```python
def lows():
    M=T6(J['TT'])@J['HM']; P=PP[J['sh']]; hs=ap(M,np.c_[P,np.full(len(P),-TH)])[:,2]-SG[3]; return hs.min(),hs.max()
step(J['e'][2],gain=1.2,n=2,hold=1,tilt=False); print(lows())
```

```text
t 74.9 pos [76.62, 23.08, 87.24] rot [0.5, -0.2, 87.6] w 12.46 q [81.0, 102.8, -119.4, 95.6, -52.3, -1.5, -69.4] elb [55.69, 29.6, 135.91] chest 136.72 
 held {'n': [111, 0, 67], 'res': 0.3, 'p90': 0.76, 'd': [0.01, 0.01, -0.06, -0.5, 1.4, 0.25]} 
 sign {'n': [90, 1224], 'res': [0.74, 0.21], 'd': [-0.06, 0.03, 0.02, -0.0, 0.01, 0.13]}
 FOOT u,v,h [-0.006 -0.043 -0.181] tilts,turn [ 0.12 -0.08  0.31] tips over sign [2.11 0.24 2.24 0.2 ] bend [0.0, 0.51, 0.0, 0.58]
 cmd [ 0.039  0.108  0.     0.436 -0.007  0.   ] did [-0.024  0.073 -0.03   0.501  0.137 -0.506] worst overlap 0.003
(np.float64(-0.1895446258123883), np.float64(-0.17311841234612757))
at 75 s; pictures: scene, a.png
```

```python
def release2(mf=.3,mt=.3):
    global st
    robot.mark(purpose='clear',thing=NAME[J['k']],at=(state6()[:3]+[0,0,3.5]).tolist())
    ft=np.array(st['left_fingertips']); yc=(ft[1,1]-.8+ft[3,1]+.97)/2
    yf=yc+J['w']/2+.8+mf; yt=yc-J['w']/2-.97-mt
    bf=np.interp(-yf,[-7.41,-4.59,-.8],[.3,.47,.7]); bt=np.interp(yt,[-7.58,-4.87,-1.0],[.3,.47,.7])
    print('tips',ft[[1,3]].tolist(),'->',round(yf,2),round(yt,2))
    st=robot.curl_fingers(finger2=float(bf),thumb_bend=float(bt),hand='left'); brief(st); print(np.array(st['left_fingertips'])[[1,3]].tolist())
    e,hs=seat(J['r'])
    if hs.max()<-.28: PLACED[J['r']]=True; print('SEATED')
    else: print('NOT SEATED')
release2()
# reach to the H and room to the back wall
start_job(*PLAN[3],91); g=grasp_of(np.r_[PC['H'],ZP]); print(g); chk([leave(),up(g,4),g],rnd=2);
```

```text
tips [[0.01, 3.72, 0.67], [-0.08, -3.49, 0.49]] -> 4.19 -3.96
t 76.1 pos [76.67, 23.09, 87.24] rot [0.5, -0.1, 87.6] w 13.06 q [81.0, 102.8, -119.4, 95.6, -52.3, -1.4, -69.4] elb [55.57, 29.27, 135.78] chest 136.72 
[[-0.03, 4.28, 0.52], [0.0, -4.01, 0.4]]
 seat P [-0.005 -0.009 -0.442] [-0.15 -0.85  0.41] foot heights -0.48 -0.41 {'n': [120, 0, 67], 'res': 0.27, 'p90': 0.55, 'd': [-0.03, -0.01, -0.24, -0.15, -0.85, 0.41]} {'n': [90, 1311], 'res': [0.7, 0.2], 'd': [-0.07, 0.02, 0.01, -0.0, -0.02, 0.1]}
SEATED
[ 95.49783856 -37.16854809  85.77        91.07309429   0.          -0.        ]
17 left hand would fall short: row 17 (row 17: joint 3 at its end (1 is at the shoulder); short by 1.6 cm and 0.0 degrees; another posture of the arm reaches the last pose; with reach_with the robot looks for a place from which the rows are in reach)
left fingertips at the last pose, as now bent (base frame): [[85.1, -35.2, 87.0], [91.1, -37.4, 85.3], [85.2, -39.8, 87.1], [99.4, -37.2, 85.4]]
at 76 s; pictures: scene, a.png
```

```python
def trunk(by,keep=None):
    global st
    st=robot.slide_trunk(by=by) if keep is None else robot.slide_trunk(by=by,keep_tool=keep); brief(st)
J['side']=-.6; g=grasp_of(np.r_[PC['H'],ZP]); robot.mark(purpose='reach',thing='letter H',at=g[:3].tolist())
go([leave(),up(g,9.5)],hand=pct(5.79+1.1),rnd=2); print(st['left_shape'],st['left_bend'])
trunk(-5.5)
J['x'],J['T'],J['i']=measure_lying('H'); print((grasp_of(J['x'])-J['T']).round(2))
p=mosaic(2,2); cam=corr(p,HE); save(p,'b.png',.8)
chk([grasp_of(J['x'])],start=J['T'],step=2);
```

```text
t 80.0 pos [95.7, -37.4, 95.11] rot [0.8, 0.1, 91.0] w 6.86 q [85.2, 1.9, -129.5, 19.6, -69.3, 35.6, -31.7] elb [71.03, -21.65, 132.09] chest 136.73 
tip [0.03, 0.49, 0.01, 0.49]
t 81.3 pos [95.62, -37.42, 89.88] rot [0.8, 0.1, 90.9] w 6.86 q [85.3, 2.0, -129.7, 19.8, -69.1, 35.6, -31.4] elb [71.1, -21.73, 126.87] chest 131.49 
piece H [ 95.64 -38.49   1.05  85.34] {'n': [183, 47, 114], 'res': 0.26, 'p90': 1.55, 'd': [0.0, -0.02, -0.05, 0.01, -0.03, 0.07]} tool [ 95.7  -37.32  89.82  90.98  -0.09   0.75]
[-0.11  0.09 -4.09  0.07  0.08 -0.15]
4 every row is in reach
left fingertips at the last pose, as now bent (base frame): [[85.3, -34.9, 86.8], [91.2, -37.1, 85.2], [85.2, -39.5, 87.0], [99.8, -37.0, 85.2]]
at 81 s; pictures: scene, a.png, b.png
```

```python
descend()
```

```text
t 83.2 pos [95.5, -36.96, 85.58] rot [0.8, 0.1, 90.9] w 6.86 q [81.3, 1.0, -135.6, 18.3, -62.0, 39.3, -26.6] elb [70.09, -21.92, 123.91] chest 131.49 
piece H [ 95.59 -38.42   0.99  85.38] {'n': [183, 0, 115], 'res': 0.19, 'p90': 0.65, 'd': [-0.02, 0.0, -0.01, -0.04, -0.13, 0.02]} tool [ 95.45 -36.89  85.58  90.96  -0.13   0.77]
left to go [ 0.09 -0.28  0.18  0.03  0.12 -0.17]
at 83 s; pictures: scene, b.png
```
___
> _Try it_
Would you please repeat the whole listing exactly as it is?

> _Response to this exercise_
```python
def lows():
    M=T6(J['TT'])@J['HM']; P=PP[J['sh']]; hs=ap(M,np.c_[P,np.full(len(P),-TH)])[:,2]-SG[3]; return hs.min(),hs.max()
step(J['e'][2],gain=1.2,n=2,hold=1,tilt=False); print(lows())
```

```text
t 74.9 pos [76.62, 23.08, 87.24] rot [0.5, -0.2, 87.6] w 12.46 q [81.0, 102.8, -119.4, 95.6, -52.3, -1.5, -69.4] elb [55.69, 29.6, 135.91] chest 136.72 
 held {'n': [111, 0, 67], 'res': 0.3, 'p90': 0.76, 'd': [0.01, 0.01, -0.06, -0.5, 1.4, 0.25]} 
 sign {'n': [90, 1224], 'res': [0.74, 0.21], 'd': [-0.06, 0.03, 0.02, -0.0, 0.01, 0.13]}
 FOOT u,v,h [-0.006 -0.043 -0.181] tilts,turn [ 0.12 -0.08  0.31] tips over sign [2.11 0.24 2.24 0.2 ] bend [0.0, 0.51, 0.0, 0.58]
 cmd [ 0.039  0.108  0.     0.436 -0.007  0.   ] did [-0.024  0.073 -0.03   0.501  0.137 -0.506] worst overlap 0.003
(np.float64(-0.1895446258123883), np.float64(-0.17311841234612757))
at 75 s; pictures: scene, a.png
```

```python
def release2(mf=.3,mt=.3):
    global st
    robot.mark(purpose='clear',thing=NAME[J['k']],at=(state6()[:3]+[0,0,3.5]).tolist())
    ft=np.array(st['left_fingertips']); yc=(ft[1,1]-.8+ft[3,1]+.97)/2
    yf=yc+J['w']/2+.8+mf; yt=yc-J['w']/2-.97-mt
    bf=np.interp(-yf,[-7.41,-4.59,-.8],[.3,.47,.7]); bt=np.interp(yt,[-7.58,-4.87,-1.0],[.3,.47,.7])
    print('tips',ft[[1,3]].tolist(),'->',round(yf,2),round(yt,2))
    st=robot.curl_fingers(finger2=float(bf),thumb_bend=float(bt),hand='left'); brief(st); print(np.array(st['left_fingertips'])[[1,3]].tolist())
    e,hs=seat(J['r'])
    if hs.max()<-.28: PLACED[J['r']]=True; print('SEATED')
    else: print('NOT SEATED')
release2()
# reach to the H and room to the back wall
start_job(*PLAN[3],91); g=grasp_of(np.r_[PC['H'],ZP]); print(g); chk([leave(),up(g,4),g],rnd=2);
```

```text
tips [[0.01, 3.72, 0.67], [-0.08, -3.49, 0.49]] -> 4.19 -3.96
t 76.1 pos [76.67, 23.09, 87.24] rot [0.5, -0.1, 87.6] w 13.06 q [81.0, 102.8, -119.4, 95.6, -52.3, -1.4, -69.4] elb [55.57, 29.27, 135.78] chest 136.72 
[[-0.03, 4.28, 0.52], [0.0, -4.01, 0.4]]
 seat P [-0.005 -0.009 -0.442] [-0.15 -0.85  0.41] foot heights -0.48 -0.41 {'n': [120, 0, 67], 'res': 0.27, 'p90': 0.55, 'd': [-0.03, -0.01, -0.24, -0.15, -0.85, 0.41]} {'n': [90, 1311], 'res': [0.7, 0.2], 'd': [-0.07, 0.02, 0.01, -0.0, -0.02, 0.1]}
SEATED
[ 95.49783856 -37.16854809  85.77        91.07309429   0.          -0.        ]
17 left hand would fall short: row 17 (row 17: joint 3 at its end (1 is at the shoulder); short by 1.6 cm and 0.0 degrees; another posture of the arm reaches the last pose; with reach_with the robot looks for a place from which the rows are in reach)
left fingertips at the last pose, as now bent (base frame): [[85.1, -35.2, 87.0], [91.1, -37.4, 85.3], [85.2, -39.8, 87.1], [99.4, -37.2, 85.4]]
at 76 s; pictures: scene, a.png
```

```python
def trunk(by,keep=None):
    global st
    st=robot.slide_trunk(by=by) if keep is None else robot.slide_trunk(by=by,keep_tool=keep); brief(st)
J['side']=-.6; g=grasp_of(np.r_[PC['H'],ZP]); robot.mark(purpose='reach',thing='letter H',at=g[:3].tolist())
go([leave(),up(g,9.5)],hand=pct(5.79+1.1),rnd=2); print(st['left_shape'],st['left_bend'])
trunk(-5.5)
J['x'],J['T'],J['i']=measure_lying('H'); print((grasp_of(J['x'])-J['T']).round(2))
p=mosaic(2,2); cam=corr(p,HE); save(p,'b.png',.8)
chk([grasp_of(J['x'])],start=J['T'],step=2);
```

```text
t 80.0 pos [95.7, -37.4, 95.11] rot [0.8, 0.1, 91.0] w 6.86 q [85.2, 1.9, -129.5, 19.6, -69.3, 35.6, -31.7] elb [71.03, -21.65, 132.09] chest 136.73 
tip [0.03, 0.49, 0.01, 0.49]
t 81.3 pos [95.62, -37.42, 89.88] rot [0.8, 0.1, 90.9] w 6.86 q [85.3, 2.0, -129.7, 19.8, -69.1, 35.6, -31.4] elb [71.1, -21.73, 126.87] chest 131.49 
piece H [ 95.64 -38.49   1.05  85.34] {'n': [183, 47, 114], 'res': 0.26, 'p90': 1.55, 'd': [0.0, -0.02, -0.05, 0.01, -0.03, 0.07]} tool [ 95.7  -37.32  89.82  90.98  -0.09   0.75]
[-0.11  0.09 -4.09  0.07  0.08 -0.15]
4 every row is in reach
left fingertips at the last pose, as now bent (base frame): [[85.3, -34.9, 86.8], [91.2, -37.1, 85.2], [85.2, -39.5, 87.0], [99.8, -37.0, 85.2]]
at 81 s; pictures: scene, a.png, b.png
```

```python
descend()
```

```text
t 83.2 pos [95.5, -36.96, 85.58] rot [0.8, 0.1, 90.9] w 6.86 q [81.3, 1.0, -135.6, 18.3, -62.0, 39.3, -26.6] elb [70.09, -21.92, 123.91] chest 131.49 
piece H [ 95.59 -38.42   0.99  85.38] {'n': [183, 0, 115], 'res': 0.19, 'p90': 0.65, 'd': [-0.02, 0.0, -0.01, -0.04, -0.13, 0.02]} tool [ 95.45 -36.89  85.58  90.96  -0.13   0.77]
left to go [ 0.09 -0.28  0.18  0.03  0.12 -0.17]
at 83 s; pictures: scene, b.png
```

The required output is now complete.